Punto de Encuentro

2026: Un complicado panorama electoral

Por: Iván Torres La Torre – Abogado 

En una cifra nunca vista, el Jurado Nacional de Elecciones oficializó la inscripción de treinta y siete planchas presidenciales que se disputarán la presidencia del Perú en abril de 2026. Es sorprendente la cantidad de candidatos presidenciales y lo engorroso que resultará votar en las próximas elecciones con una cédula tan grande, a la que se sumarán los candidatos a Senadores, Diputados con su respectivo voto preferencial.
¿Qué le espera al elector? Un escenario de decisión que no se presenta fácil. No es sencillo exigir voto informado con tan elevado número de candidatos que prometerán “el oro y el moro”. No es de extrañar que nuevamente surjan los mismos cuestionamientos de siempre: candidatos con investigaciones, con sentencias y en general, una larga lista de aspirantes a presidente y parlamentarios que no podrán ser identificados plenamente. 
Una vez más, el elector votará por intuición y por los que se hagan conocer mejor. Definitivamente la atomización de partidos no favorece a ninguna campaña electoral. Sin embargo, en medio de todo este universo de candidatos, encontramos un punto de encuentro que el elector peruano buscará identificar: El elector peruano, ante tanta incertidumbre de oferta política, buscará el cambio; buscará encontrar a un nuevo líder, un estadista que pueda ofrecer al país una verdadera alternativa de gobierno convergente, que sepa unir las grandes aristas de nuestra nación: La alternativa social, el acercamiento al pueblo, pero mirando también al empresariado nacional y extranjero, enfocándose en una política de inversiones y de industrialización de la grande, mediana y pequeña minería, de la pesca industrial y artesanal, de la agricultura nacional; la modernización de los servicios de salud; la implementación de una política sólida de seguridad social y de previsión social con pensiones dignas con manejo moderno; que deje atrás modelos trasnochados pero que no descuide el rol del Estado. El país necesita un candidato con frescura y con una propuesta de renovación integral. Calará en el pensamiento del votante aquella fórmula presidencial que maneje un nuevo discurso con prioridades clares y trascendentales para el país con una nueva visión de Estado que represente un cambio en la psicología del país. 

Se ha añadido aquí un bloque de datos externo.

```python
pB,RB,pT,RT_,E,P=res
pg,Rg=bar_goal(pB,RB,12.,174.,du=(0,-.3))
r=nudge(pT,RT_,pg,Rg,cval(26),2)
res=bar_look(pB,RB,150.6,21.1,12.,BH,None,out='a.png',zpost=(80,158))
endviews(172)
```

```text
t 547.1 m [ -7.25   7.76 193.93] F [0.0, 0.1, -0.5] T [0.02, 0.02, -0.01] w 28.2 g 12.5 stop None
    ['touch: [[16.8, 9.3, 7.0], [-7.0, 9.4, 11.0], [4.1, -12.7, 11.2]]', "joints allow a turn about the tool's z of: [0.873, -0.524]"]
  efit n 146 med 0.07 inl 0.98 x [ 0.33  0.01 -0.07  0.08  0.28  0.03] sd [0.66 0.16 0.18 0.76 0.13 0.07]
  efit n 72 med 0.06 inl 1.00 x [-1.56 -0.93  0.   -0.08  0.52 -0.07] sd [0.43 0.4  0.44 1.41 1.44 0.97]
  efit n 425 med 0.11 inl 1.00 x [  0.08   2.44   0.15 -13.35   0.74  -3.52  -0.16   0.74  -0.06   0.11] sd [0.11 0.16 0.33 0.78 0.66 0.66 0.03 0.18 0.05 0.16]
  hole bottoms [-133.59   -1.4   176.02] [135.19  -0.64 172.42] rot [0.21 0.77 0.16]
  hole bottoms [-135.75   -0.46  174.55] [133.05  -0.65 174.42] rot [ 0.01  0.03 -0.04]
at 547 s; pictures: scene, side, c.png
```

La convergencia política estadista nos debe llevar a buscar la unidad nacional; necesitamos un gobierno moderno que se integre al nuevo modelo de globalización, pero con armonía en las grandes políticas de Estado. El país busca un nacionalismo siglo XXI, con visión estratégica y geopolítica. No podemos entregar el país a ideas obsoletas que nos mantienen en el atraso. No podemos continuar en manos de la corrupción ni del clientelismo político. El Perú necesita grandes cambios sociales, políticos, estructurales sin perder el modelo económico que nos ha dado tranquilidad y éxito.

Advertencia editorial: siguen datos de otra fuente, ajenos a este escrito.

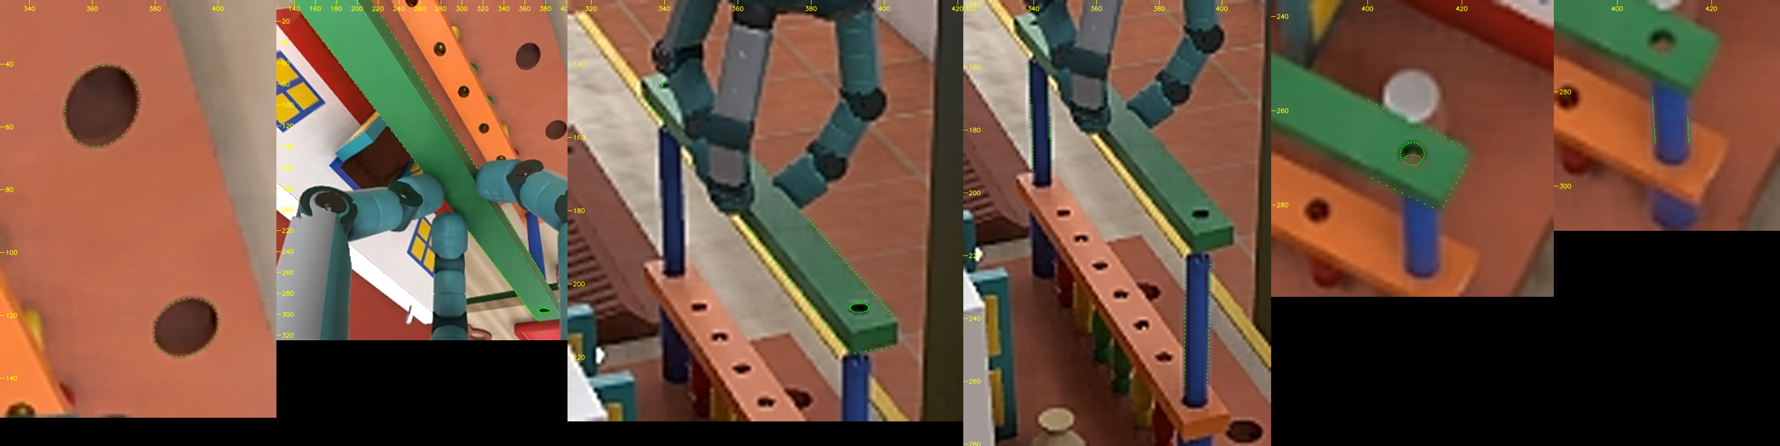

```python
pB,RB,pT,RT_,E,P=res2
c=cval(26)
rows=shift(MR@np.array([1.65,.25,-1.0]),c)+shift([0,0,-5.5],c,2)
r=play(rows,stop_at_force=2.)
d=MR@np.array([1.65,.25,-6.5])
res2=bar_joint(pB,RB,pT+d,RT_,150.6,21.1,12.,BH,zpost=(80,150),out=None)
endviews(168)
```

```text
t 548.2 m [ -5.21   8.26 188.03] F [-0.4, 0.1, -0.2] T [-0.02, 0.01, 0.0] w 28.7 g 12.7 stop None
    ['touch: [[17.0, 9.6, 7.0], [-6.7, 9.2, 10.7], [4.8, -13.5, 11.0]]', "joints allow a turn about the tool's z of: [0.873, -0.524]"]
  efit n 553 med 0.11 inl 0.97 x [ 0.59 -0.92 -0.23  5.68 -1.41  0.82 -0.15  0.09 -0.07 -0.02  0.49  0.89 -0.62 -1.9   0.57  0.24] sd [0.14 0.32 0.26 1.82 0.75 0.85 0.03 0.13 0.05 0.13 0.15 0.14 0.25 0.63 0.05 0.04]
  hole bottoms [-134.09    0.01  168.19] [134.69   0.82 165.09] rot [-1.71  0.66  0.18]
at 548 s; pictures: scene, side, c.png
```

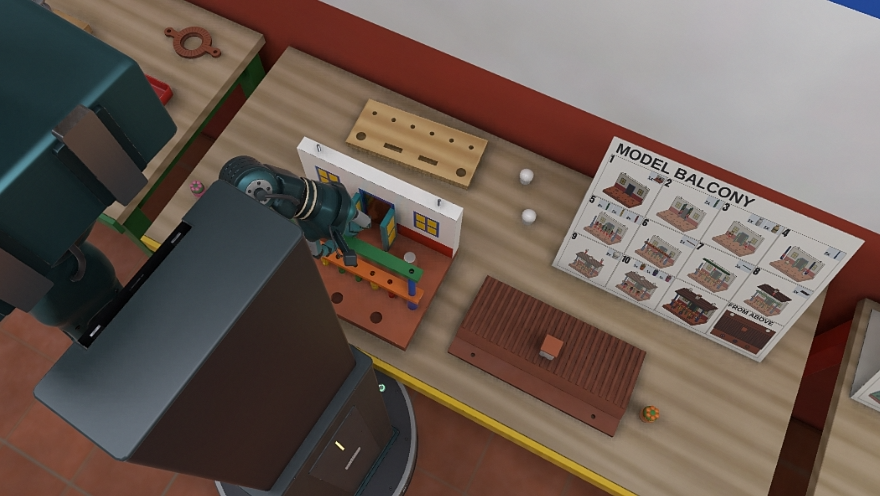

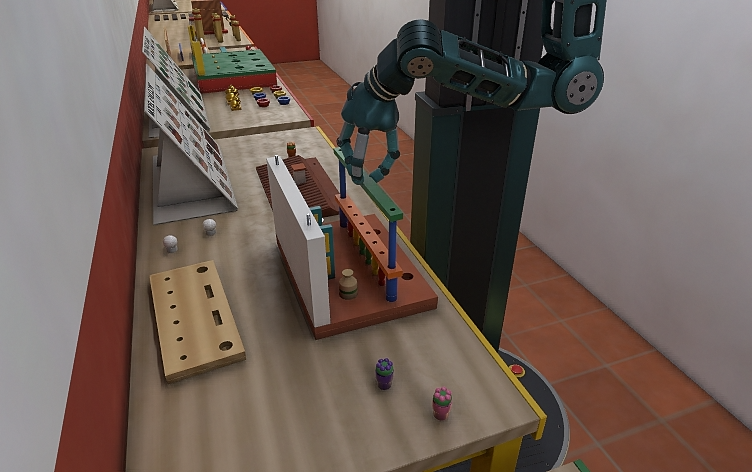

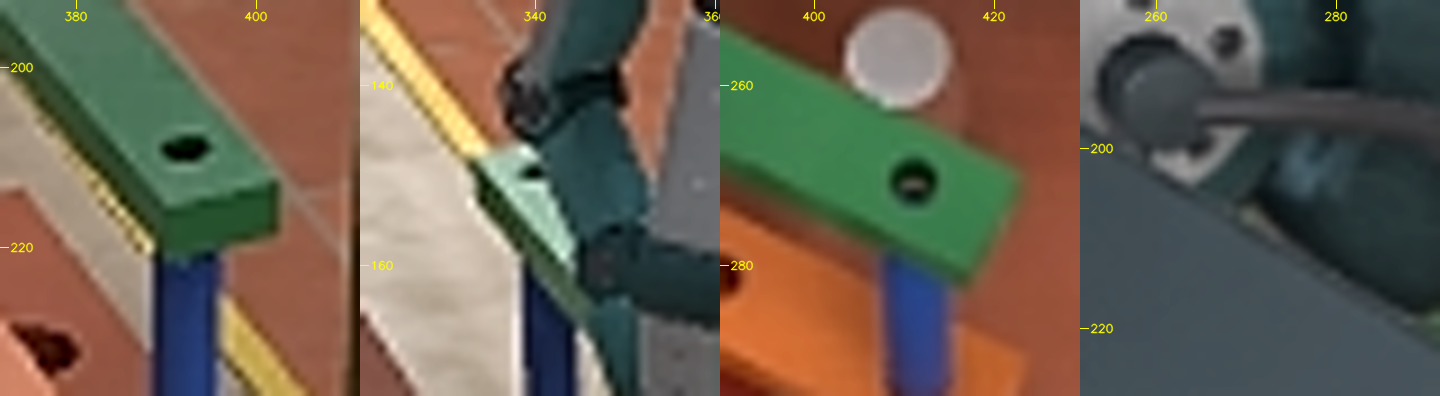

Se necesita potenciar la explotación de nuestros recursos en armonía con el medio ambiente. La ecología y la industria no tienen por qué ser enemigas. Las grandes inversiones no tienen que colisionar con la pequeña industria nacional. Los gremios y los empresarios deben estar en una misma línea. En todo este gran esquema de Estado, la población juega un rol esencial: La atención a las etapas de vida: la niñez, los adultos mayores, las madres gestantes, las familias son ejes fundamentales para la construcción de un tejido social sólido que ponga fin, de una vez por todas, a los grandes flagelos de violencia y corrupción que nos azotan. Las políticas criminales deben ir de la mano con la política social. El candidato que pueda unificar todos estos grandes desafíos nacionales podrá convertirse en el nuevo presidente del Perú que haga historia; caso contrario, si no apostamos por el cambio, por la frescura y la renovación, será más de lo mismo y ya conocemos el final de esas historias. Hasta la próxima.